5. En troisième lieu, aux termes de l'article L. 511-4 : " Ne peuvent faire l'objet d'une obligation de quitter le territoire français ou d'une mesure de reconduite à la frontière en application du présent chapitre : 10° L'étranger résidant habituellement en France dont l'état de santé nécessite une prise en charge médicale dont le défaut pourrait entraîner pour lui des conséquences d'une exceptionnelle gravité, sous réserve qu'il ne puisse effectivement bénéficier d'un traitement approprié dans le pays de renvoi ; ". Il ressort des pièces du dossier que M. C... est atteint du syndrome myasthénique de Lambert-Eaton. Sa pathologie ayant été identifiée en décembre 2018, il fait depuis l'objet d'une surveillance médicale et d'un traitement médicamenteux permettant d'atténuer les symptômes de faiblesse musculaire. Si l'intéressé fait valoir qu'il ne peut se faire soigner en Albanie, il ne ressort toutefois d'aucune pièce du dossier qu'il ne pourrait effectivement y bénéficier d'un traitement approprié à son état de santé, ni qu'il ne pourrait voyager sans risque vers ce pays. Par suite, le moyen tiré de ce que la décision l'obligeant à quitter le territoire français méconnaît les dispositions précitées doit être écarté.
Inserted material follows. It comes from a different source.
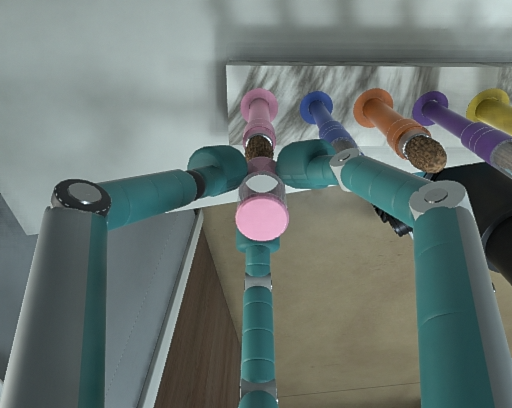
6. En quatrième lieu, la seule circonstance que le préfet de l'Ain n'a pas mentionné l'ensemble des témoignages et des autres pièces versées au dossier n'est pas de nature à révéler un défaut d'examen sérieux de leur situation.
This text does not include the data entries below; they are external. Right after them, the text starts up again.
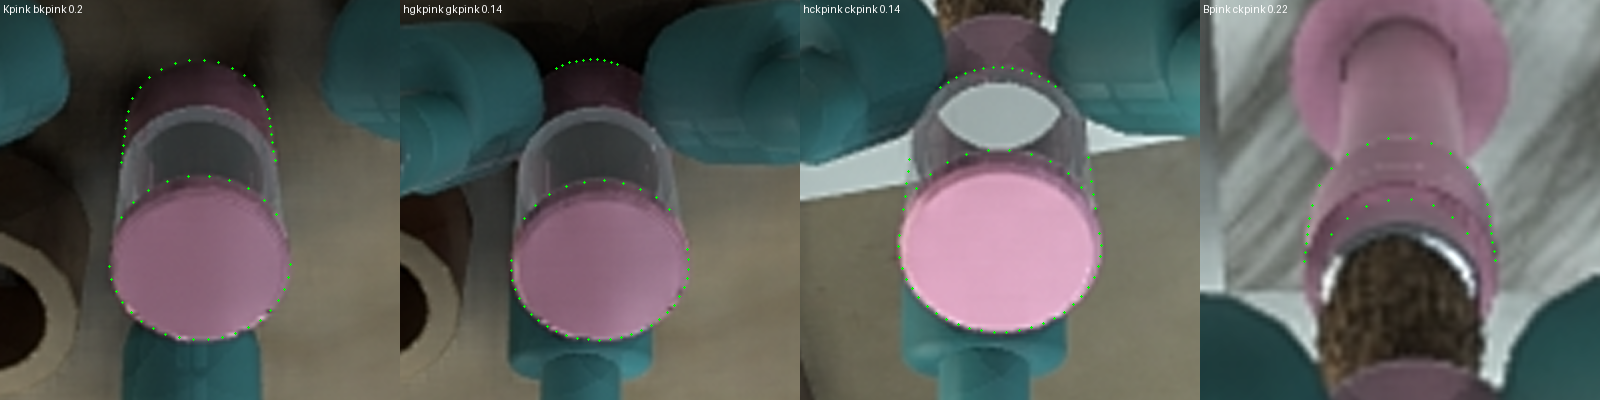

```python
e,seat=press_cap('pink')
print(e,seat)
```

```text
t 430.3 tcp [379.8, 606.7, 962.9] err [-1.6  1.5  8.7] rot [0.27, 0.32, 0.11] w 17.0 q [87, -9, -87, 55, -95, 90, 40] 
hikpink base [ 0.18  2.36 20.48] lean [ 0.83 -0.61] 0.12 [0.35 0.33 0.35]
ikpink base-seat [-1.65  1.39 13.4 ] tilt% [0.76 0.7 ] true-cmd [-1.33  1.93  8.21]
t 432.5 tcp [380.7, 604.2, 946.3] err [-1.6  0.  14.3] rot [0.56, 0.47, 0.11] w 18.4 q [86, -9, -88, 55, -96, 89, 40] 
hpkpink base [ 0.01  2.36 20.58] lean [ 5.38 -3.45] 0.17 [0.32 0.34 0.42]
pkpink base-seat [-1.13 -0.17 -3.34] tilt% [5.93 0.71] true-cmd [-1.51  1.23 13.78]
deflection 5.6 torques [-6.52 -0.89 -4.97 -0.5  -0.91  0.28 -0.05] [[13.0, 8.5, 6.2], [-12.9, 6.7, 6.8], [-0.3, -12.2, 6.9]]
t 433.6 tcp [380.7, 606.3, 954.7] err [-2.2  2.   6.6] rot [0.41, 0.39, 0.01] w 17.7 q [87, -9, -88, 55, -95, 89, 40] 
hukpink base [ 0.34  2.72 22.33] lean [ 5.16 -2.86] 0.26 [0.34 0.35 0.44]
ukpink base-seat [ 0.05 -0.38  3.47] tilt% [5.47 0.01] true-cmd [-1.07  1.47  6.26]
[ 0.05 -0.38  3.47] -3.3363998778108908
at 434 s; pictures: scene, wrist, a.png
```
En ce qui concerne la décision fixant le pays de destination :
7. Aux termes de l'article 3 de la convention européenne de sauvegarde des droits de l'homme et des libertés fondamentales : " Nul ne peut être soumis à la torture ni à des peines ou traitements inhumains ou dégradants ". M. et Mme C... soutiennent encourir des risques de vendetta en cas de retour en Albanie. Ils font valoir que leur départ en 2014 de l'Albanie pour la Suède où ils ont été déboutés d'une demande d'asile puis pour le Kosovo et enfin pour la France en 2017 témoigne de leur impossibilité de demeurer en Albanie. Ils indiquent également que le frère cadet de M. C... a obtenu en 2017 la protection subsidiaire en France, qu'un autre frère est en attente du traitement de sa demande d'asile et que ses autres frères sont devenus citoyens belges et résident dans ce pays. Toutefois, les attestations produites, qui évoquent le contexte de vendetta depuis la fin des années 1990 entre deux familles dont l'une liée à des membres de la famille C..., ne permettent pas de caractériser une menace dont ils seraient personnellement les cibles. De plus M. C... a pu demeurer en Albanie pendant une quinzaine d'années où il a pu exercer sa profession de gérant d'un commerce de lavage de voitures. Ainsi les requérants dont la demande d'asile a été rejetée par l'Office français de protection des réfugiés et apatrides puis par la Cour nationale d'asile ne démontrent pas l'existence d'un risque actuel, personnel et direct de traitements contraires aux stipulations précitées de l'article 3 de la convention européenne de sauvegarde des droits de l'homme et des libertés fondamentales en cas de retour en Albanie, ni que les autorités albanaises ne seraient pas à même d'assurer leur protection. Dans ces circonstances, les moyens tirés de la méconnaissance des stipulations des articles 3 et 8 de la convention européenne de sauvegarde des droits de l'homme et des libertés fondamentales doivent être écartés.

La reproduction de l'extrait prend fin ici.